Y es que, en la sociedad desarrollista, se ha extendido una verdadera obsesión por los títulos, grados que además cuestan una guita y cualquier diploma en cuyo encabezado rece lo de «técnico superior» (lo de técnico simple pasó a mejor vida) en cualquier materia cuya posterior inserción en el mercado laboral suele ser una quimera. No hay carpinteros, ebanistas, albañiles que no sean simples amañados y los pocos fontaneros que atienden a una urgencia son amigos o ponerse a la cola que puede durar de meses. Panaderos se cuentan con los dedos de la mano, entre otras razones, porque el pan sale de hornos eléctricos de cualquier cafetería o supermercado y ni siquiera el llamado «pan de campo» se hornea con levadura y masa madre, en la madrugada, en hogazas crujientes que antaño olían a leguas y sabían a golosina. No hay ni se forman sastres o costureras a los que, en tiempos pasados, acudían a probarse niños de Primera Comunión, muchachos que estrenaban chaqueta o estameña y jóvenes casaderas a ajustar el volante y talle para el vestido de boda. Prima la ropa de la última moda en manos de ricos diseñadores y modelos y la del pueblo llano se confecciona en la otra punta del mundo por mano de obra barata, casi esclava.

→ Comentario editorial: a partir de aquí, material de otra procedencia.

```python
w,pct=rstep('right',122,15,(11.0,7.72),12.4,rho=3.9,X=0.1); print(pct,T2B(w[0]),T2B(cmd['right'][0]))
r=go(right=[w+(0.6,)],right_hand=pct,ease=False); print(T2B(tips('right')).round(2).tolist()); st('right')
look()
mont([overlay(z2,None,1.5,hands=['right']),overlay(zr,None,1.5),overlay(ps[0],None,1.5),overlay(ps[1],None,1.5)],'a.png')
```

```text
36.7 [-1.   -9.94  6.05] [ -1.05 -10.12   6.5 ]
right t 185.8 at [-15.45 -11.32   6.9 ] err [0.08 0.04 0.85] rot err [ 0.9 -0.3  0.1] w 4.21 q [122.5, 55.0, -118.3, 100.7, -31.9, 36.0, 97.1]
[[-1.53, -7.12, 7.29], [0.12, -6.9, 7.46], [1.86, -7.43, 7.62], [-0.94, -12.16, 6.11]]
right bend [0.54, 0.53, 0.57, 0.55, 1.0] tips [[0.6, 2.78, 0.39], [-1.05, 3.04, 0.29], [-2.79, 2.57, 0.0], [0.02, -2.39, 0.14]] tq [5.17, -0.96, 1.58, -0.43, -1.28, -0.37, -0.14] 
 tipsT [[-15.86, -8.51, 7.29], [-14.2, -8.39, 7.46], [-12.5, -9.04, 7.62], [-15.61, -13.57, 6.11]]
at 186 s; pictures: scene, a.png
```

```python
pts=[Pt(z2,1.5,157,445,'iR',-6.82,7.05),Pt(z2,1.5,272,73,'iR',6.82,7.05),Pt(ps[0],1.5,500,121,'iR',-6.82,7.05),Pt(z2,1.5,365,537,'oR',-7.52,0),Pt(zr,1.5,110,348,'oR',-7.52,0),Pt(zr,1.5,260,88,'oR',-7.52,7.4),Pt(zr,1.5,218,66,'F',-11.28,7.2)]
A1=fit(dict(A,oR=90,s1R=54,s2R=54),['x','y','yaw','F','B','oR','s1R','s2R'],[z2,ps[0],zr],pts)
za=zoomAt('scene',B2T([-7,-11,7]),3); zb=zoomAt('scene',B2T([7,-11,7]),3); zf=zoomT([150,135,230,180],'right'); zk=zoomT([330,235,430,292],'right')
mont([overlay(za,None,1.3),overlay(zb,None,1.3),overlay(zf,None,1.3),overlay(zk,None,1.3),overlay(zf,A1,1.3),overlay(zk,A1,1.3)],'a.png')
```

Las administraciones publicas de empleo y educación no se ocupan de dar formación y enaltecer profesiones y oficios que dan salida a miles de jóvenes útiles, expertos en reponer mercancía, supervisar un supermercado, saber de medicamentos para despachar en una farmacia, agentes de la rica floresta canaria o atender un jardín público de cuyas obras y servicios la sociedad entera debe sentirse beneficiada y orgullosa.

Corresponde a los que mandan en la cosa pública y grandes administradores de emporios comerciales convencerse, con menos discursos vacíos y más obras, de que urge cambiar de paradigma.